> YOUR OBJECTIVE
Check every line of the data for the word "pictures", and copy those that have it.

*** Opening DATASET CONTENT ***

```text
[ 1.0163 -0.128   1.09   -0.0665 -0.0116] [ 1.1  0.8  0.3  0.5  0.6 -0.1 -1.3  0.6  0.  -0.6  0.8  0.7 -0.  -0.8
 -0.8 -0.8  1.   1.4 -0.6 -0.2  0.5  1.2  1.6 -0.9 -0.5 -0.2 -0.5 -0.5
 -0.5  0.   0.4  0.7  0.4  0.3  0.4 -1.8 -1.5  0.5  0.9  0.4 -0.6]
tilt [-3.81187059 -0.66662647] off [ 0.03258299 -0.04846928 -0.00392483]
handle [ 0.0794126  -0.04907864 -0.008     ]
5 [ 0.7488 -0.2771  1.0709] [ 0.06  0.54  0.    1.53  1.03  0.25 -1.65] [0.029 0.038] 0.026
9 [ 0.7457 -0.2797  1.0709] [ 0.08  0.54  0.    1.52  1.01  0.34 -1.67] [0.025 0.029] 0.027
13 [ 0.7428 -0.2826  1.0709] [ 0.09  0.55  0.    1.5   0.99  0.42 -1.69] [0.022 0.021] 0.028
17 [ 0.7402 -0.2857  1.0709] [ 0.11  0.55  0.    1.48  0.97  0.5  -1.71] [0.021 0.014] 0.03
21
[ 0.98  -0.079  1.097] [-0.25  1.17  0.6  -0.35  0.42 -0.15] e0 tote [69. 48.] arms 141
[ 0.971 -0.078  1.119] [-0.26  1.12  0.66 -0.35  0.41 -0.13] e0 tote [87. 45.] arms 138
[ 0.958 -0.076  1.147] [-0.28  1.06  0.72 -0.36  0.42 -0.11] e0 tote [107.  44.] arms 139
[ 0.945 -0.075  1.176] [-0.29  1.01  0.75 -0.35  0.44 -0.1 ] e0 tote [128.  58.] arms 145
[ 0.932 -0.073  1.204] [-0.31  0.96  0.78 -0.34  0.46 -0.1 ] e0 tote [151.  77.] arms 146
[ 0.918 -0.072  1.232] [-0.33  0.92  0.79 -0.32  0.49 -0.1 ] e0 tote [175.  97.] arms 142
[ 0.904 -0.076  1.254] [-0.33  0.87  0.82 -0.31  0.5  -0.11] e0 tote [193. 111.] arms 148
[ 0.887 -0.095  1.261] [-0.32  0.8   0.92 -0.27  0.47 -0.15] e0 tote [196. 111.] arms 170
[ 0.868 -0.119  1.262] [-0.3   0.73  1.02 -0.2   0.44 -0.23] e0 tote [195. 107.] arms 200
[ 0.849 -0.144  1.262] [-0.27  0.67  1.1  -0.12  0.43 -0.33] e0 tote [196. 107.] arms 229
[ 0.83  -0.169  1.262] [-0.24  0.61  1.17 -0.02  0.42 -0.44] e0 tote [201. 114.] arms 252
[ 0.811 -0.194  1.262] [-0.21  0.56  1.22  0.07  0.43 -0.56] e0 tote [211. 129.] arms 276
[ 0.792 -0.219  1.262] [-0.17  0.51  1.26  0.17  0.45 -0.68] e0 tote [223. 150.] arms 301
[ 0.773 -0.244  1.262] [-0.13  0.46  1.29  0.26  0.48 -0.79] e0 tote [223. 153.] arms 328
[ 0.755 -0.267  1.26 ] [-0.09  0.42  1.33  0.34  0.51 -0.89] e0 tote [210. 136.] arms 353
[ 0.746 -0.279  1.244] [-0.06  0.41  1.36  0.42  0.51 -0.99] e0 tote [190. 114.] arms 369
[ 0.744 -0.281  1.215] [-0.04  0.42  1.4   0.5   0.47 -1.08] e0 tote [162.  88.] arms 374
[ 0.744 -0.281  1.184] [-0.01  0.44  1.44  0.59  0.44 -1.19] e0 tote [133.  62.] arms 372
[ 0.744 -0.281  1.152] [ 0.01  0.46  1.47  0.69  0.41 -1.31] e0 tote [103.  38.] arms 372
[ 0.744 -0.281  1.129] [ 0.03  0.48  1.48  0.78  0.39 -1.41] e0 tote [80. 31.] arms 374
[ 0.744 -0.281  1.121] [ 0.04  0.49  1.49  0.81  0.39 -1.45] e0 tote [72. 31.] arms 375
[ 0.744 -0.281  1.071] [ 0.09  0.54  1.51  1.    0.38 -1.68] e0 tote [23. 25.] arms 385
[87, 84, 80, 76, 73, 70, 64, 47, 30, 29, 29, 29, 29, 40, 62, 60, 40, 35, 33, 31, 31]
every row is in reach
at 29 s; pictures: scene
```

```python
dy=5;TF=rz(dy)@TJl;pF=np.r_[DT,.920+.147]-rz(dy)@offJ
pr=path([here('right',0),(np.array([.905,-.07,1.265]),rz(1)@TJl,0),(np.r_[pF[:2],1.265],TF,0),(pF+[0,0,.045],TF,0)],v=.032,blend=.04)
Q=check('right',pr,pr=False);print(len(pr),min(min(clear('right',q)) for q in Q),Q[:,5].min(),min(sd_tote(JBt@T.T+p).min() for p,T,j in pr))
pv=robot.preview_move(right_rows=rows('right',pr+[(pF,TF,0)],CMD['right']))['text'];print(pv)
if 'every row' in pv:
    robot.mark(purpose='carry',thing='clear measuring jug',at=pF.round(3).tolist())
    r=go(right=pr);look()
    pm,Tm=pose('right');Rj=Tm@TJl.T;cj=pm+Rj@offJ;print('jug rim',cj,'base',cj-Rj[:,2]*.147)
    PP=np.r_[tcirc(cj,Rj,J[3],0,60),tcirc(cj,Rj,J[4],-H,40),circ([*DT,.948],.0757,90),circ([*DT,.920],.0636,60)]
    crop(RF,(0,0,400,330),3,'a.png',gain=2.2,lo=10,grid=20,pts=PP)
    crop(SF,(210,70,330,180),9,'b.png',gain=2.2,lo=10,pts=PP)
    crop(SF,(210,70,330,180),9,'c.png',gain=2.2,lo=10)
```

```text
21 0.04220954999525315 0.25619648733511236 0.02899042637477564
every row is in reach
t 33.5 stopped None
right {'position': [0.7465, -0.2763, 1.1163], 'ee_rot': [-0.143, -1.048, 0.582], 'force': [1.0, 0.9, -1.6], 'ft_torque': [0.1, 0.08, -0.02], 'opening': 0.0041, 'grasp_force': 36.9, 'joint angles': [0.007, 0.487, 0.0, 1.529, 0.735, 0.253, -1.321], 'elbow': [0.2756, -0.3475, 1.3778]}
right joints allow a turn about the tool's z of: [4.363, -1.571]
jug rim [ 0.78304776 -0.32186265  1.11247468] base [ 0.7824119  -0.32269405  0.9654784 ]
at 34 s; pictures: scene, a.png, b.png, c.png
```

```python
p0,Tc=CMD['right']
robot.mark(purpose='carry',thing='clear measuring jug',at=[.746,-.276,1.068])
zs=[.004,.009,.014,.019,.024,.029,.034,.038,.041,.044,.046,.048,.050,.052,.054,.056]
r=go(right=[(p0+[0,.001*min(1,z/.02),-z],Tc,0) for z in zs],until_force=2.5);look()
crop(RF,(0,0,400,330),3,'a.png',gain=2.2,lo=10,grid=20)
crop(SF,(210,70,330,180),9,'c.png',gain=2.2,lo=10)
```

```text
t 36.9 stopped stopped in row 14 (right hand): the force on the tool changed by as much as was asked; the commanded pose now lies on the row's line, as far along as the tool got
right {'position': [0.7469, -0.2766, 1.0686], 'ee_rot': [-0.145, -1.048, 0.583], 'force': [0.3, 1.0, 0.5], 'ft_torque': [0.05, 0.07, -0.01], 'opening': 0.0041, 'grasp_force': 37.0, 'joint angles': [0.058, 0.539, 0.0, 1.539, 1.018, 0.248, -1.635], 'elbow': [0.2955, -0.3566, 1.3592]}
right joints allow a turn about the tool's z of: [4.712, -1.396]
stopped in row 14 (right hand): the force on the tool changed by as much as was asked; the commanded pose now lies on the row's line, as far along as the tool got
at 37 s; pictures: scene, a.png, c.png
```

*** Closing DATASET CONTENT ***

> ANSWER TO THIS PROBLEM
at 29 s; pictures: scene
at 34 s; pictures: scene, a.png, b.png, c.png
at 37 s; pictures: scene, a.png, c.png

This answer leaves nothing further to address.